Depois de uma vida e uma vivência riquíssima, o Ducrot se foi, e eu sou um dos tantos que gostaria de reencontrá-lo, e não só através de seus escritos.  Do que falaríamos? Certamente de linguística, do Instituto que ele nos ajudou a criar, de como os debates sobre Semântica Argumentativa dos anos 1970 acabaram sendo substituídos por outros debates, mas acrescentaram uma agudeza e uma sensibilidade desconhecidas ao raciocínio semântico.

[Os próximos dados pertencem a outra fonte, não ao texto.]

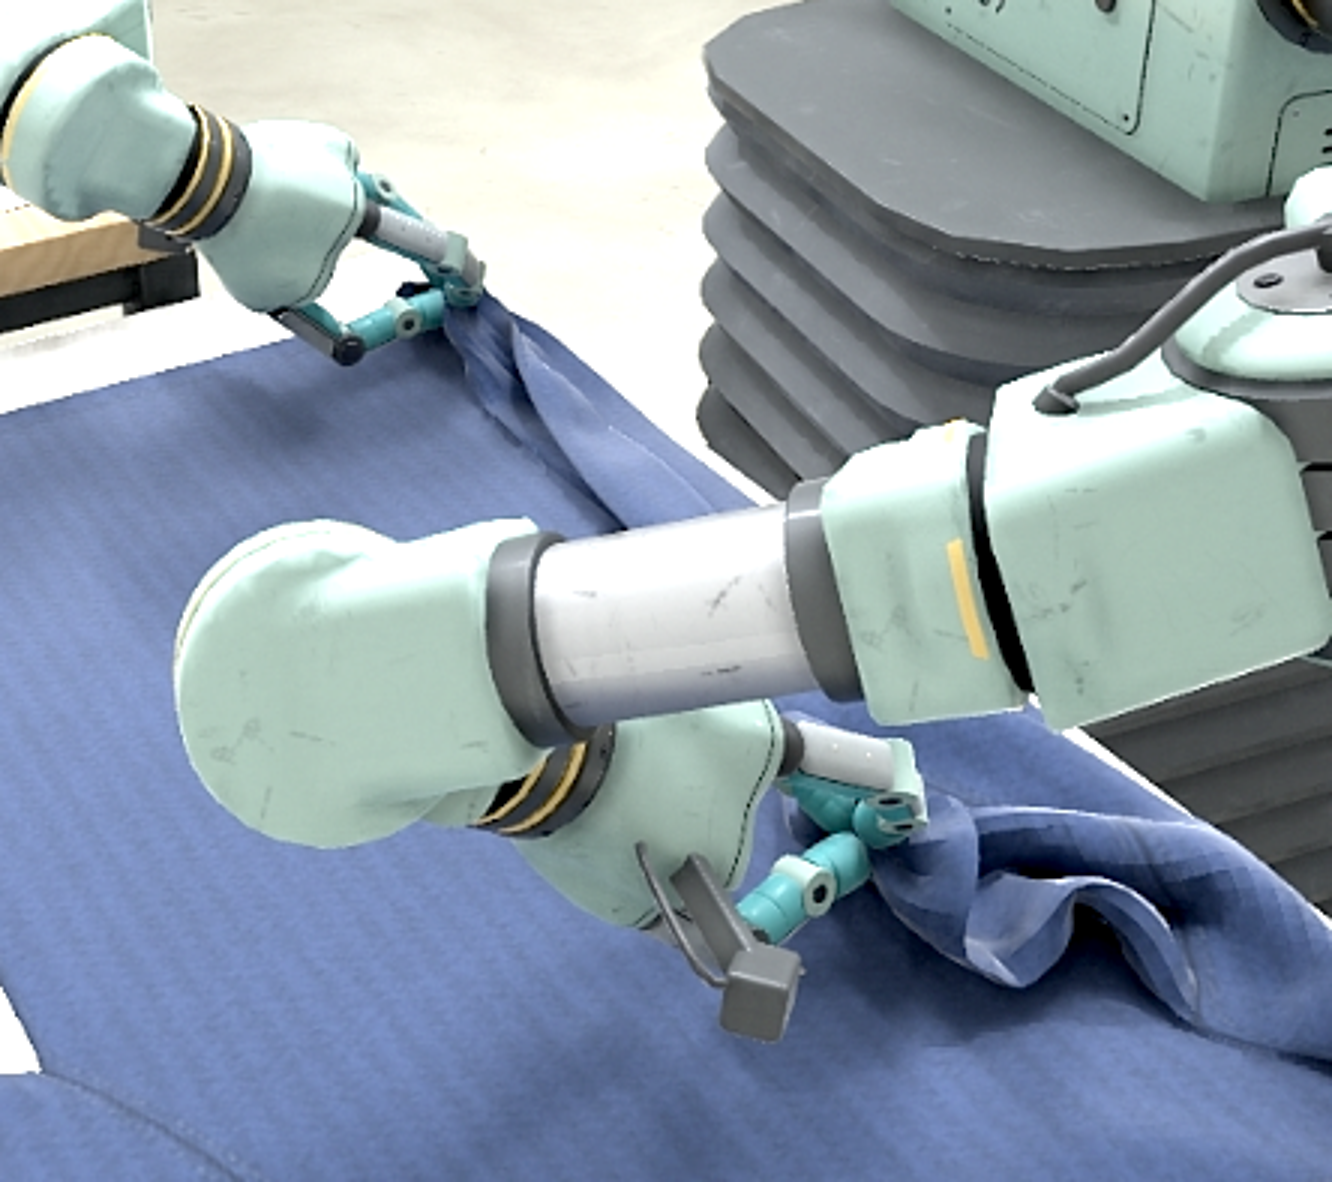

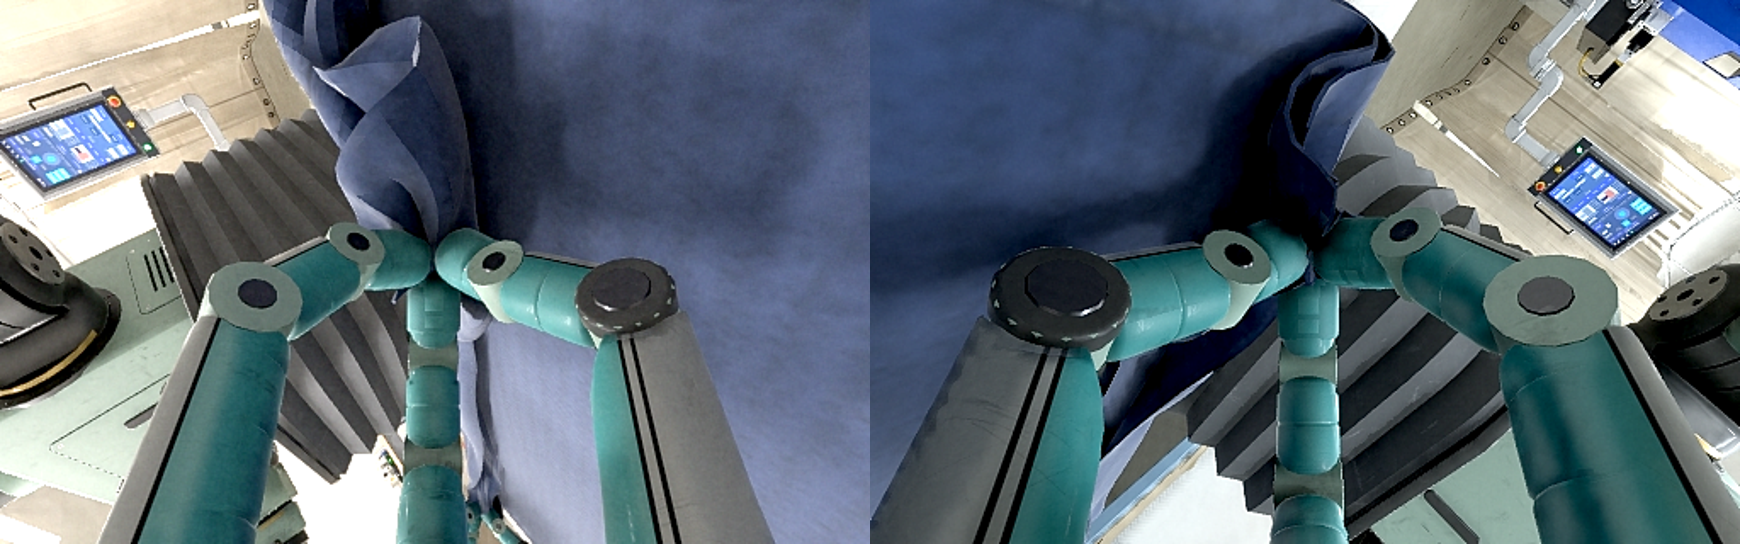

Mas eu também o provocaria, retomando algumas conversas não tão linguísticas e não tão sérias, que ficaram interrompidas na década de 1970. Uma dessas conversas dizia respeito à expressão “double débrayage”. O contexto em que essa expressão apareceu era o seguinte: o Ducrot queria levar a esposa e os dois filhos até Brasília, essa capital cuja construção no meio do cerrado impressionava o mundo, e para isso alguém tinha arranjado um fusca 1100 emprestado. Quando o fusca ficou disponível, ele aceitou a oferta, e nos garantiu solenemente que o devolveria em perfeitas condições, aplicando o tal double débrayage a cada mudança de marcha. Os Ducrot foram e voltaram, e o fusca retornou em condições impecáveis; mas eu fiquei sem saber o que vinha a ser o tal de double débrayage que protege a caixa de câmbio do carro. Tenho certeza de que o Ducrot resolveria facilmente esse problema, mas temo que uma conversa a respeito nos levaria de volta à bibliografia linguística, quem sabe ao capítulo dos Problèmes I de Benveniste em que se fala dos embrayeurs: como todos sabem, os linguistas são obsessivos, insistem interminavelmente no mesmo assunto e gostam de etimologias.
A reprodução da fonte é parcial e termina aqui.